Saturday, November 12, 2011
Fact Or Faith
"I have become more and more concerned over the last 10 years by the extent to which even intelligent, even college-educated people can end up being sucked into these little black holes of absurdity." Stephen Law
Those of us of a skeptical disposition are often derided at the first opportunity. So and so saw a ghost in her bedroom, such and such felt a “presence” in their basement. This is quickly followed by the usual self begging question: “How do you explain it?” For them, a personal anecdote is all the evidence they require, and the inability to instantly explain away the tale of someone you've never met, in a place you've never been, in a situation that cannot be repeated without the advent of time travel, is in its self an absolute law. If such were the evidential minimum required of our legal system, many an innocent man would long since have hanged.

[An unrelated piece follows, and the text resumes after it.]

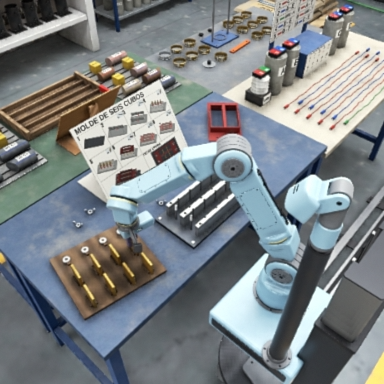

This is not to say strange things don't happen, only, what one might find inexplicable, and therefore supernatural, is more often perfectly explicable and very natural with the right skills and the knowledge of what to look for. For instance, we often find our friend the baker assuring us that the red spot on our neck is skin cancer, only to have a dermatologist diagnose a rash.
Human beings cannot bear to be without explanation, and so they grab the quickest one to hand when all others seem to fail in magnitude to the response. Certainly emotion plays its role in the rush to judgment, and those already predisposed to believe a certain way will more quickly interpret any unusual experience through that very personal lens. It is for this reason Mexican Catholics see the Virgin Mary in tortillas but not the Buddha.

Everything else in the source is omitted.